Step-by-step explanation:
To express 8 cos θ - 6 sin θ in the form Rsin(θ-α), we need to find R and α where R is positive and α is an acute angle in radians.
First, let's find R using the Pythagorean theorem:
R = √(8^2 + 6^2) = √(64 + 36) = √100 = 10.
Now, let's determine α such that:
cos(α) = 8/R = 8/10 = 0.8
sin(α) = 6/R = 6/10 = 0.6
α = arctan(6/8) = arctan(0.75) = π/4.
However, we need a transformation that satisfies the expressions for both cosine and sine. If we look at the answer options, we know that α must be either π/3 or π/6 because these values correspond to familiar values of sin and cos.

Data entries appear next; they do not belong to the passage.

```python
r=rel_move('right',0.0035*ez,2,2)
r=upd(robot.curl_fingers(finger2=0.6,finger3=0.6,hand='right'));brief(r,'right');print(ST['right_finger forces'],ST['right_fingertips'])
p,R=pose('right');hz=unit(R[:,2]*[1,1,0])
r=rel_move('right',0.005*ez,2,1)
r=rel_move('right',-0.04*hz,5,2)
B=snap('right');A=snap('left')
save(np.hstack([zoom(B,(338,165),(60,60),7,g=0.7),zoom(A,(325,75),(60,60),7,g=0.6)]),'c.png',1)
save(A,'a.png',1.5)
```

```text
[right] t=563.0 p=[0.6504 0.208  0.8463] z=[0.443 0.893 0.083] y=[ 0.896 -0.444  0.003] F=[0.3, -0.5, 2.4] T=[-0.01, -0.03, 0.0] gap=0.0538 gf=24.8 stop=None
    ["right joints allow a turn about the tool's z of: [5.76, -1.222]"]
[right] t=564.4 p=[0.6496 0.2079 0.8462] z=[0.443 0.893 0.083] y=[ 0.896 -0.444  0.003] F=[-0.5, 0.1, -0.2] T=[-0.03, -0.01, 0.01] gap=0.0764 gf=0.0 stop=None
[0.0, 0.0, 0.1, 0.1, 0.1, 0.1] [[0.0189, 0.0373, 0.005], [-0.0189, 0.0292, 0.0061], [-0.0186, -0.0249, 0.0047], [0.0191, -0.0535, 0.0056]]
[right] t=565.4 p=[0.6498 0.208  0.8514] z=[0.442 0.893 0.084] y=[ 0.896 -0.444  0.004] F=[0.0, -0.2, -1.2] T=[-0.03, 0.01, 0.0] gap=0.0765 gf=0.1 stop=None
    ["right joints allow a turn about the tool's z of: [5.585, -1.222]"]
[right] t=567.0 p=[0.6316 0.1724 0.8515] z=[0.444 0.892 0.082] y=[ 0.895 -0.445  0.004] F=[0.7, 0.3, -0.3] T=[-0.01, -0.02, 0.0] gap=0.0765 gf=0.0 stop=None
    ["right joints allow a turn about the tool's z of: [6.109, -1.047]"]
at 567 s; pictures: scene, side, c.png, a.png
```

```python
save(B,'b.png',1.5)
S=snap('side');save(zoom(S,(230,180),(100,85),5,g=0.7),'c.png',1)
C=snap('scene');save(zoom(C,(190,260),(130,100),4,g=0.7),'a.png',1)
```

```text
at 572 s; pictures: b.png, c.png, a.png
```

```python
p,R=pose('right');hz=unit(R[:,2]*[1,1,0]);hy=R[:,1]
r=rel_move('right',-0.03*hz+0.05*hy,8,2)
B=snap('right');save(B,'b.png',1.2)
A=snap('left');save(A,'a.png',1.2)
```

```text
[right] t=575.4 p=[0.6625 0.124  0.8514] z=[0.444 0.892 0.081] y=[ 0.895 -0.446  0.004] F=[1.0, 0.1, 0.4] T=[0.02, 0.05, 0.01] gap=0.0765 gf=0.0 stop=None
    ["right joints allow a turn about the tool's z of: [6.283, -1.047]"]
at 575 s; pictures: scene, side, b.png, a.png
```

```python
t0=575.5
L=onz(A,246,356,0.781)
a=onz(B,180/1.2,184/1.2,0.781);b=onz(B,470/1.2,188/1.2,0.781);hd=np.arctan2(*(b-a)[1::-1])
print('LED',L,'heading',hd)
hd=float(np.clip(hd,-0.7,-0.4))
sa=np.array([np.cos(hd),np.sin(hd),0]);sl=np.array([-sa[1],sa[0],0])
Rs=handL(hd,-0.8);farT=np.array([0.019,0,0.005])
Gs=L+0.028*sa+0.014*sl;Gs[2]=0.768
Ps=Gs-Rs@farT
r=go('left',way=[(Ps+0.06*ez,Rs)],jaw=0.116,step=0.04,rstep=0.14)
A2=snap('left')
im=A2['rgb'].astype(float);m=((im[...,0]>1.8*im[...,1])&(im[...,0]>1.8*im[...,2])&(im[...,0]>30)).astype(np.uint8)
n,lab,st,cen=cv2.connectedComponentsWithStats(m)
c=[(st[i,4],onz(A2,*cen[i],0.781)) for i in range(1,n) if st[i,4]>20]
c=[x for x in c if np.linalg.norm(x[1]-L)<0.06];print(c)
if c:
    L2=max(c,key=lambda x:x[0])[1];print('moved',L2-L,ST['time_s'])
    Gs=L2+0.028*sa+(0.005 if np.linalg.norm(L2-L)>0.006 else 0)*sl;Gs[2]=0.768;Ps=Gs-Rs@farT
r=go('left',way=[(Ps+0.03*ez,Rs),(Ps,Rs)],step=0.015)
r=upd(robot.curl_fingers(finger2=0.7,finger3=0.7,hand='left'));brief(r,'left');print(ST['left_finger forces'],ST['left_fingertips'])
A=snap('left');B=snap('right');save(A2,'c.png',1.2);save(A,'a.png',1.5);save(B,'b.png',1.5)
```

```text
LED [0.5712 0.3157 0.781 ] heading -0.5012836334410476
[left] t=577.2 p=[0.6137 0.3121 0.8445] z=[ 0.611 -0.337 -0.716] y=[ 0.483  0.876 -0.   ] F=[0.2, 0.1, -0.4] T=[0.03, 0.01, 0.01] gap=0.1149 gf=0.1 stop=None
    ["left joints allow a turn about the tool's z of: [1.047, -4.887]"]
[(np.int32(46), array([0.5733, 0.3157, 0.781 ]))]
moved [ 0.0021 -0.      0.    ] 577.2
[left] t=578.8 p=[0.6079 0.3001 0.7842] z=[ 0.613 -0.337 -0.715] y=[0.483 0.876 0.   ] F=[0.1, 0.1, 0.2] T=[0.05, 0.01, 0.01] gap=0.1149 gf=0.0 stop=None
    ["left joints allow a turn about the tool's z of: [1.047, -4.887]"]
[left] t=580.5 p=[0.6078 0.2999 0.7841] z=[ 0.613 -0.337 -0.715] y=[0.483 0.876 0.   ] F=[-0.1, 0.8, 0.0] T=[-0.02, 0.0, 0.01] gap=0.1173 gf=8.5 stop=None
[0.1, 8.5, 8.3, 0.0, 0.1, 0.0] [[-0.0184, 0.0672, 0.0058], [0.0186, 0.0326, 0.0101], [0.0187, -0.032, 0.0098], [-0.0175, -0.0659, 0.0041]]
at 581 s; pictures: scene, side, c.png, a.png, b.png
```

Since cos(π/6) = 0.866 and sin(π/6) = 0.5, these do not match the required values. However, cos(π/3) = 0.5 and sin(π/3) = 0.866, which, when multiplied by R (10), give us the coefficients we started with (8 and 6, respectively, but the sin coefficient is negative).
Hence the correct expression is 10sin(θ - π/3), which corresponds to option (a).